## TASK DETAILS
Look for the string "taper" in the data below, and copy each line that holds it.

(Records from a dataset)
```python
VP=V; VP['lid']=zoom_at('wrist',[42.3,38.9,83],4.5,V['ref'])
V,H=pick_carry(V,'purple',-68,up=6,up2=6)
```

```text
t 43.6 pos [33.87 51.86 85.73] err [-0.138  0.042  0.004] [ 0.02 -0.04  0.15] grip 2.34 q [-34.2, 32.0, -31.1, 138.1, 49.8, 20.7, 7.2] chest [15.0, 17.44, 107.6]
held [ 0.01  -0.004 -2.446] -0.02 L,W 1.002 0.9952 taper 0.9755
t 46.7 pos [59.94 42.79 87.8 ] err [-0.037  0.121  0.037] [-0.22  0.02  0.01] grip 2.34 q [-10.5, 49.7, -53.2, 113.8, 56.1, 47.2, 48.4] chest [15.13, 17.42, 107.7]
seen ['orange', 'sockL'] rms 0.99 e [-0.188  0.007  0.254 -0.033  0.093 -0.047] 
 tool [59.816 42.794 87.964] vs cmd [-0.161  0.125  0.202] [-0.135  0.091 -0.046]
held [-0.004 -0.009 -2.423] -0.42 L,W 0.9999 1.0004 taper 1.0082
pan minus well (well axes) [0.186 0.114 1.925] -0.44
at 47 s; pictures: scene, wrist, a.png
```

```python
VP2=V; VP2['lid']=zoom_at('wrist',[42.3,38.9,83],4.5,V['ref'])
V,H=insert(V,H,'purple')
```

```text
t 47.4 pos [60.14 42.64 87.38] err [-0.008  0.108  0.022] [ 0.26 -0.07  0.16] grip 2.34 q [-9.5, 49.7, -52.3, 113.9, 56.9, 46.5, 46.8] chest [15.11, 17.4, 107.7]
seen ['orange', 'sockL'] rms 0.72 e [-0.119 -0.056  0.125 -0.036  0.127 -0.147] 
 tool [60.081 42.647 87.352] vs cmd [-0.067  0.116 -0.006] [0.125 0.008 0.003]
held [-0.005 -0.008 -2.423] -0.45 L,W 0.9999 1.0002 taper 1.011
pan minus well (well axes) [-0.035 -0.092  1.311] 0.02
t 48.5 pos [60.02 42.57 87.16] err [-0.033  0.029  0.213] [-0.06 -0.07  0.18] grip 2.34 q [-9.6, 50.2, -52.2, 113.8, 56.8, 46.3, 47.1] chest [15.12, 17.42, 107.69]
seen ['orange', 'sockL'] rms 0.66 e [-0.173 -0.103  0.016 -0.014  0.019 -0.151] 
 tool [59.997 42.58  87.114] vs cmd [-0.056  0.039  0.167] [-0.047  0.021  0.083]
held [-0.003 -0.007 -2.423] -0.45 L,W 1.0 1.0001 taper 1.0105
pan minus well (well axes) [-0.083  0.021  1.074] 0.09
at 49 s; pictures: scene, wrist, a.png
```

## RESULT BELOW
held [ 0.01  -0.004 -2.446] -0.02 L,W 1.002 0.9952 taper 0.9755
held [-0.004 -0.009 -2.423] -0.42 L,W 0.9999 1.0004 taper 1.0082
held [-0.005 -0.008 -2.423] -0.45 L,W 0.9999 1.0002 taper 1.011
held [-0.003 -0.007 -2.423] -0.45 L,W 1.0 1.0001 taper 1.0105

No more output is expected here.